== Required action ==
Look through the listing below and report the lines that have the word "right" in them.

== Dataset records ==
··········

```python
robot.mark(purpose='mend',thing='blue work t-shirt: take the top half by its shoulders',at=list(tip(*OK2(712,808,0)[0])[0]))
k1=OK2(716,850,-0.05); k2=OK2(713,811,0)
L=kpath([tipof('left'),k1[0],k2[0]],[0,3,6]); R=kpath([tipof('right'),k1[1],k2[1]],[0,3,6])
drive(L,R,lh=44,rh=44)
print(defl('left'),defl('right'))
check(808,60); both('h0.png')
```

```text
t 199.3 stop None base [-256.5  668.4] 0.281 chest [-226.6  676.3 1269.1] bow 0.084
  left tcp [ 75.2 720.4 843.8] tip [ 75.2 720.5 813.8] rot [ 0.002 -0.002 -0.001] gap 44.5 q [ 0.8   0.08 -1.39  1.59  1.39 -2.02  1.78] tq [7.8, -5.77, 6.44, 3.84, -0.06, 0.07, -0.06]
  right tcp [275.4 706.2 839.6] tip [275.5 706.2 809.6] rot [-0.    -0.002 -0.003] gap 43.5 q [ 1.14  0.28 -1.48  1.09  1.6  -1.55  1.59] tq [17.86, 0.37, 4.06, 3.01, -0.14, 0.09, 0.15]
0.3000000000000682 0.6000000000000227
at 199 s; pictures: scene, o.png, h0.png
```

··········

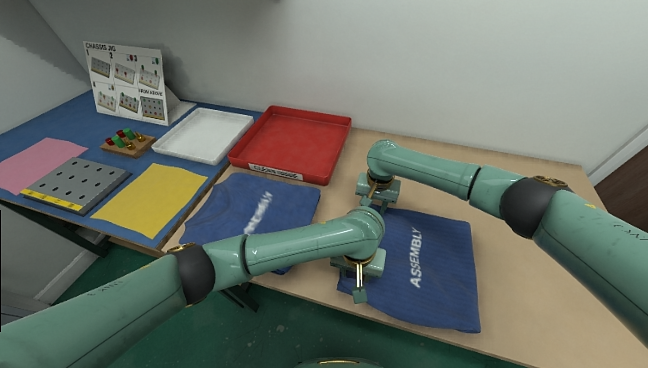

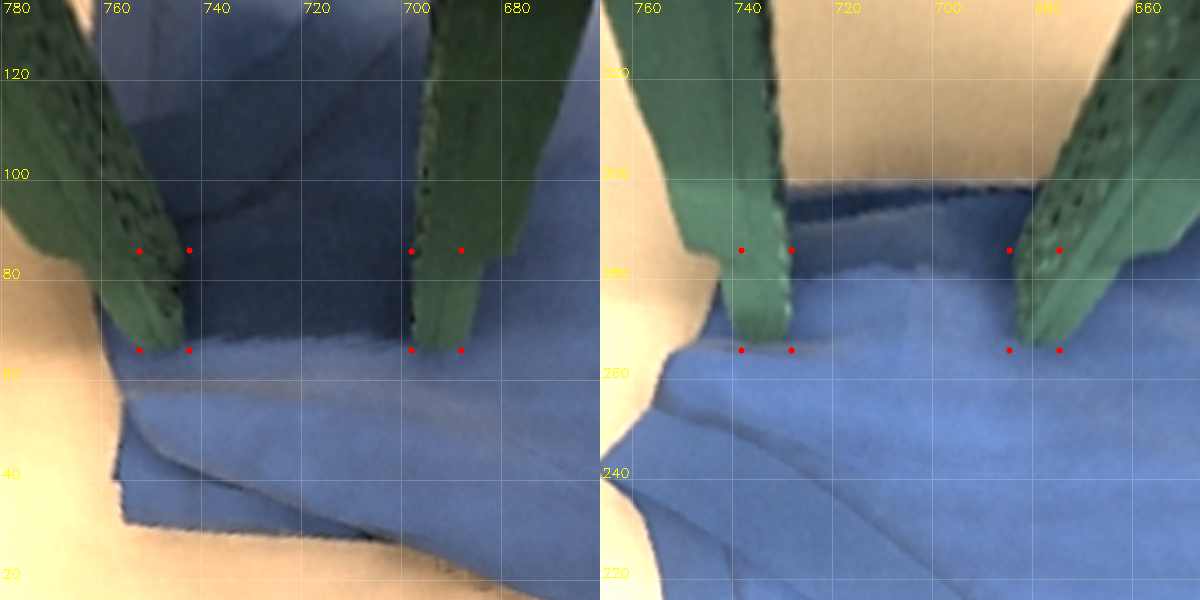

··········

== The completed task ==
L=kpath([tipof('left'),k1[0],k2[0]],[0,3,6]); R=kpath([tipof('right'),k1[1],k2[1]],[0,3,6])
print(defl('left'),defl('right'))
  right tcp [275.4 706.2 839.6] tip [275.5 706.2 809.6] rot [-0.    -0.002 -0.003] gap 43.5 q [ 1.14  0.28 -1.48  1.09  1.6  -1.55  1.59] tq [17.86, 0.37, 4.06, 3.01, -0.14, 0.09, 0.15]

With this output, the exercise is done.